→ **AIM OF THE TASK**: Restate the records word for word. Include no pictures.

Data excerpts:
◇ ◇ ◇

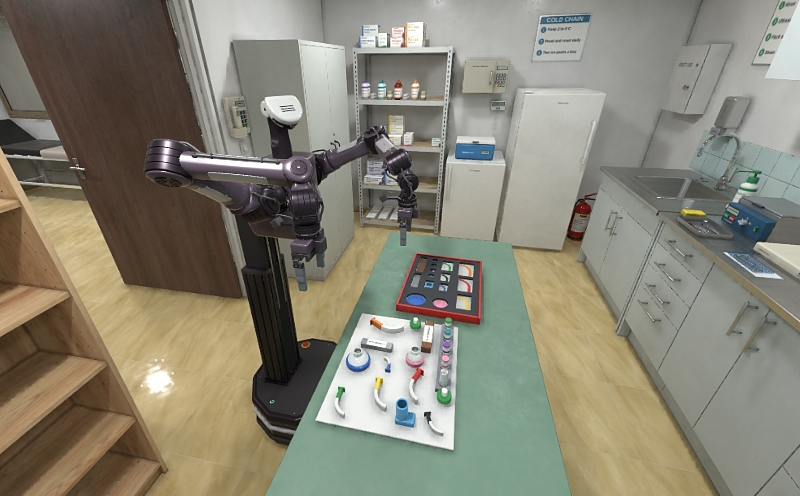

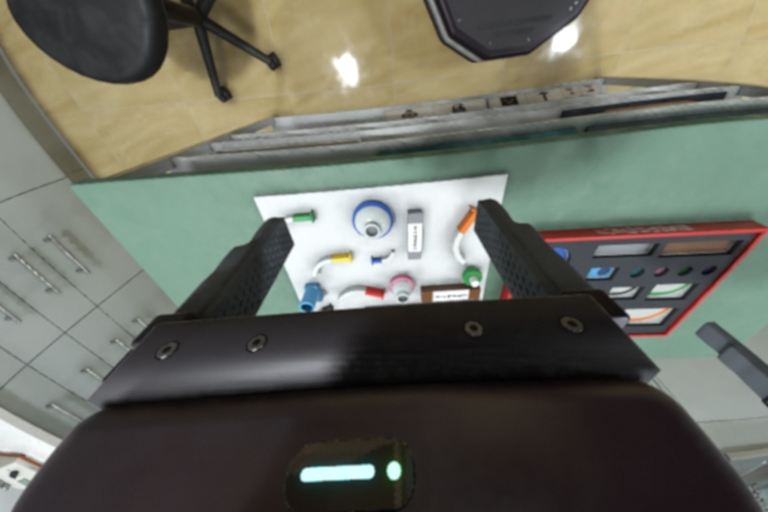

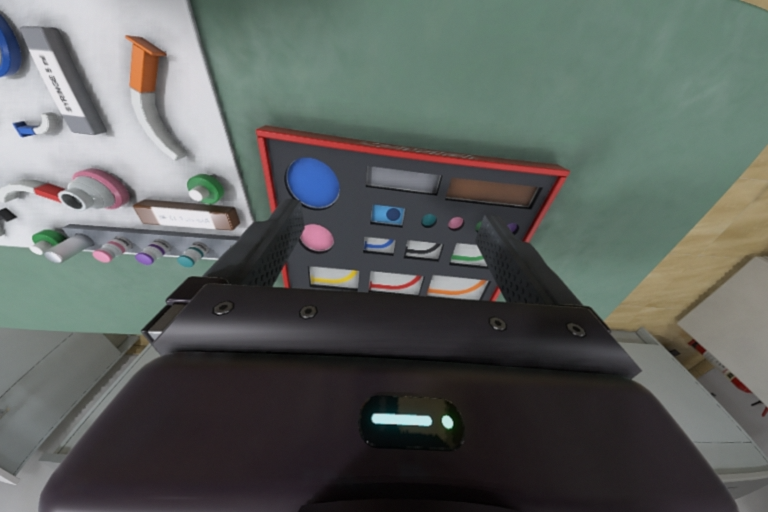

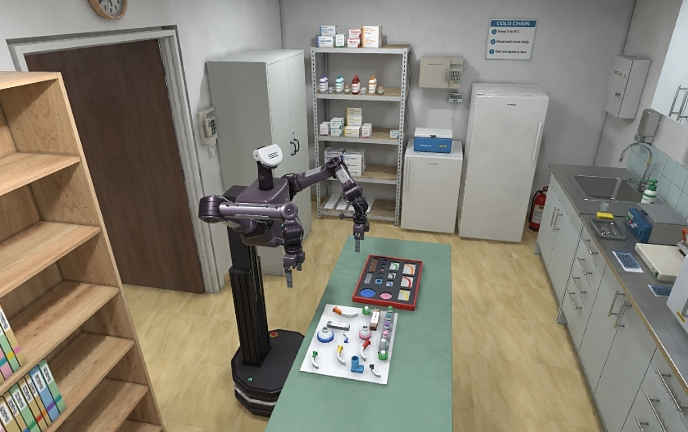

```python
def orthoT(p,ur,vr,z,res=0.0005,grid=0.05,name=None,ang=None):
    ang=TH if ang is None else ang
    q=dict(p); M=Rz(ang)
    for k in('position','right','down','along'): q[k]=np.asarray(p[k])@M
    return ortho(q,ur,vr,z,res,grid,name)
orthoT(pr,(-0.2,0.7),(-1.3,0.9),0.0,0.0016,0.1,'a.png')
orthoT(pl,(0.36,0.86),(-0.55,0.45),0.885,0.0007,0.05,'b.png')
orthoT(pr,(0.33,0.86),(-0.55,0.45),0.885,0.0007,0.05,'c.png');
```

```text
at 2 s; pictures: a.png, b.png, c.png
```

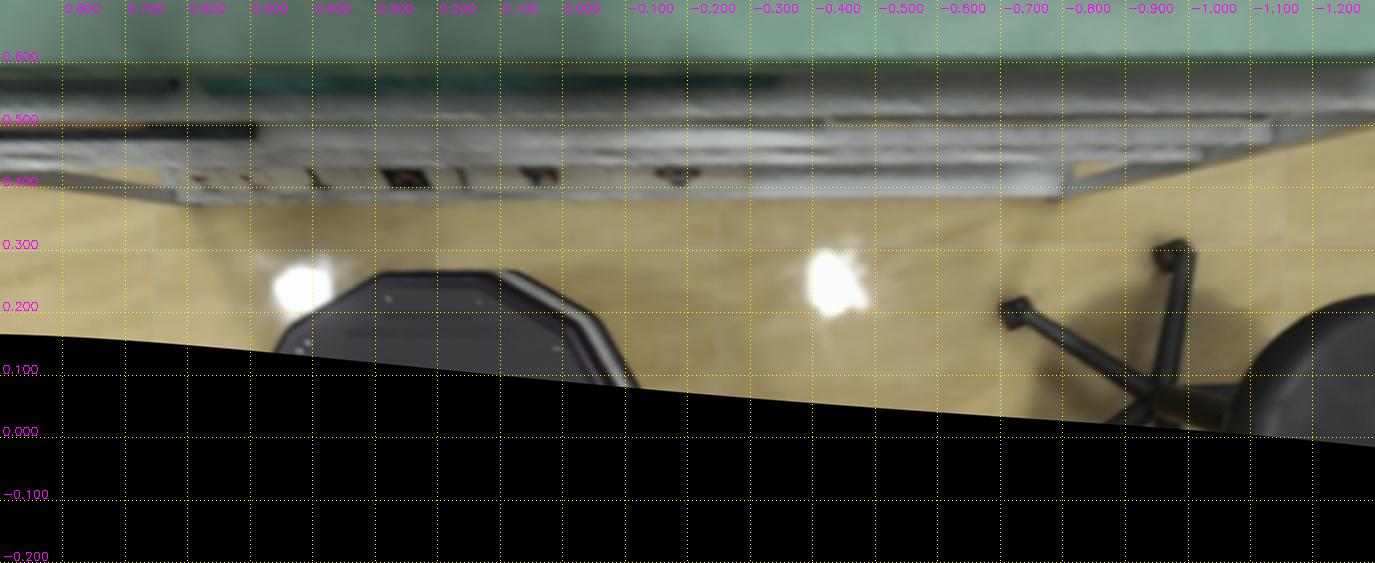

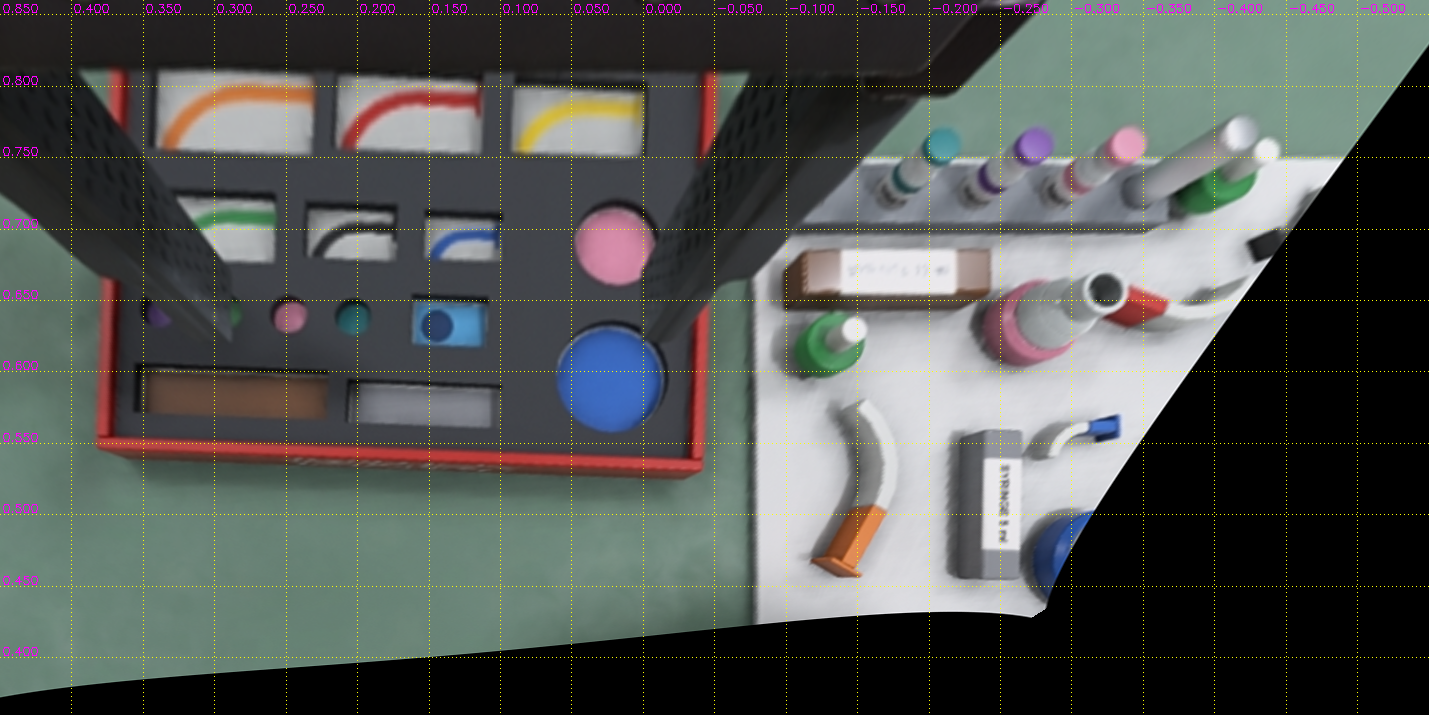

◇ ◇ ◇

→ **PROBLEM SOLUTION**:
```python
def orthoT(p,ur,vr,z,res=0.0005,grid=0.05,name=None,ang=None):
    ang=TH if ang is None else ang
    q=dict(p); M=Rz(ang)
    for k in('position','right','down','along'): q[k]=np.asarray(p[k])@M
    return ortho(q,ur,vr,z,res,grid,name)
orthoT(pr,(-0.2,0.7),(-1.3,0.9),0.0,0.0016,0.1,'a.png')
orthoT(pl,(0.36,0.86),(-0.55,0.45),0.885,0.0007,0.05,'b.png')
orthoT(pr,(0.33,0.86),(-0.55,0.45),0.885,0.0007,0.05,'c.png');
```

```text
at 2 s; pictures: a.png, b.png, c.png
```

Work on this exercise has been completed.